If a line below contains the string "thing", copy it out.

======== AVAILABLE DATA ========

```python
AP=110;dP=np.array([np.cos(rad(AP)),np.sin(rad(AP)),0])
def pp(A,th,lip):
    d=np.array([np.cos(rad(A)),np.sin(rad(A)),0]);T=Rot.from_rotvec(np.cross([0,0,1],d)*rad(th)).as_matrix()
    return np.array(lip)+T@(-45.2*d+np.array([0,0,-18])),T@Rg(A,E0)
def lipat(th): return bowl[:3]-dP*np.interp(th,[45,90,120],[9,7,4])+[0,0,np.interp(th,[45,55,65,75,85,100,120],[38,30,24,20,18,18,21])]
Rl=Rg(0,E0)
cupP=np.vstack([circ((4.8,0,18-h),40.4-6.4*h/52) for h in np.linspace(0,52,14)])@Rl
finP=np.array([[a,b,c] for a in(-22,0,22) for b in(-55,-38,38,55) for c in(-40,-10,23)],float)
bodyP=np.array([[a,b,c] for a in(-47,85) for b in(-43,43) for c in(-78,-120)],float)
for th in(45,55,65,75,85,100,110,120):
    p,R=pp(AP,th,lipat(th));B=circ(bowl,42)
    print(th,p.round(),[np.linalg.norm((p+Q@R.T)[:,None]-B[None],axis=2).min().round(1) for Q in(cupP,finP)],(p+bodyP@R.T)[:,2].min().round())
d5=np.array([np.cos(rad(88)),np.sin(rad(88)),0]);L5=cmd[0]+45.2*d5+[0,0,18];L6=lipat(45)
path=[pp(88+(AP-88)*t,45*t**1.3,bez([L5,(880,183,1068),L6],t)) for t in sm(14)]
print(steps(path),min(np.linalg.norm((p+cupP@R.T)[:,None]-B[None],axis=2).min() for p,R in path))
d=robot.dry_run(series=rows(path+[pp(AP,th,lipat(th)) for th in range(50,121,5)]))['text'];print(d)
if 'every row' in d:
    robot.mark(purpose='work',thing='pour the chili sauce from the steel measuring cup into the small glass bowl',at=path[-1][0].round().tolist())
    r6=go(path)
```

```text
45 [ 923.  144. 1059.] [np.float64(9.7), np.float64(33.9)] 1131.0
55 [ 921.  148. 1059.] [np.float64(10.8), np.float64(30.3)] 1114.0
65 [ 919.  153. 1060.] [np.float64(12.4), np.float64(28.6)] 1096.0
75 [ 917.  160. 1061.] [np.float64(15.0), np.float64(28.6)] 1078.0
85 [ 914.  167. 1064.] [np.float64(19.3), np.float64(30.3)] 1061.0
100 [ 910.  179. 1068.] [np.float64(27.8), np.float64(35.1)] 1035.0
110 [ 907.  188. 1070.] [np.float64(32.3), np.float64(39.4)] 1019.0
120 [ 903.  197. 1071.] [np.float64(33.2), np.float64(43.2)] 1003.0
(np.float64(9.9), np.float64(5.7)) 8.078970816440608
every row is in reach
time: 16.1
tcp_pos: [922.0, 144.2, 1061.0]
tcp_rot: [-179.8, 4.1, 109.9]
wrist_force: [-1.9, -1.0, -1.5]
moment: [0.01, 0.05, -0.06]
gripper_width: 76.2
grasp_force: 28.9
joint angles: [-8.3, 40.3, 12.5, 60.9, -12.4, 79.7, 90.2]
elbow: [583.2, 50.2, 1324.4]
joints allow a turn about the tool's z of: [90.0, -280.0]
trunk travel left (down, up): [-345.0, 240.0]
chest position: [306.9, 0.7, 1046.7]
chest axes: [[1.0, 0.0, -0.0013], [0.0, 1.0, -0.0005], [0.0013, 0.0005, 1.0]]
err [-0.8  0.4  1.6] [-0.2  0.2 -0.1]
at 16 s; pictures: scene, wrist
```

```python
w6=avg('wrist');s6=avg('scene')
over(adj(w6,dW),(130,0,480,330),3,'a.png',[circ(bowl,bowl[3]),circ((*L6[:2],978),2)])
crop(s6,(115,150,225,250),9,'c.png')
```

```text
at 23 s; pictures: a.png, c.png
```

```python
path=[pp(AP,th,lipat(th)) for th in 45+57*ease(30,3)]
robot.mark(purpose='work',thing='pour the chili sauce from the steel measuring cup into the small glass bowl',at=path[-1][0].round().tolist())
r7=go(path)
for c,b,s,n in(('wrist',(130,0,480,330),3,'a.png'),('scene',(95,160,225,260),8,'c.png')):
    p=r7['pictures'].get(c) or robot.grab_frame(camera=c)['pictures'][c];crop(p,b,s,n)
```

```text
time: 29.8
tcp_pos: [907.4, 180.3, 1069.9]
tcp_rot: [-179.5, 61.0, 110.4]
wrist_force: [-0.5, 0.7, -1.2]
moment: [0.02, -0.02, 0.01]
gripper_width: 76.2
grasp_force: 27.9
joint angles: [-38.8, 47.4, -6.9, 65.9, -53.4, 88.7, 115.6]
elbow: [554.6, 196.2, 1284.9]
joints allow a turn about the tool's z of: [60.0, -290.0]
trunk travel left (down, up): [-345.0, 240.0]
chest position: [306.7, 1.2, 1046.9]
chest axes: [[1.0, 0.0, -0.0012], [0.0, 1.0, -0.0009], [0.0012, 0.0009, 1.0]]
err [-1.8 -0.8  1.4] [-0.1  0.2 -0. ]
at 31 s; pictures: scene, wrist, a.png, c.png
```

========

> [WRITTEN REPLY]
    robot.mark(purpose='work',thing='pour the chili sauce from the steel measuring cup into the small glass bowl',at=path[-1][0].round().tolist())
robot.mark(purpose='work',thing='pour the chili sauce from the steel measuring cup into the small glass bowl',at=path[-1][0].round().tolist())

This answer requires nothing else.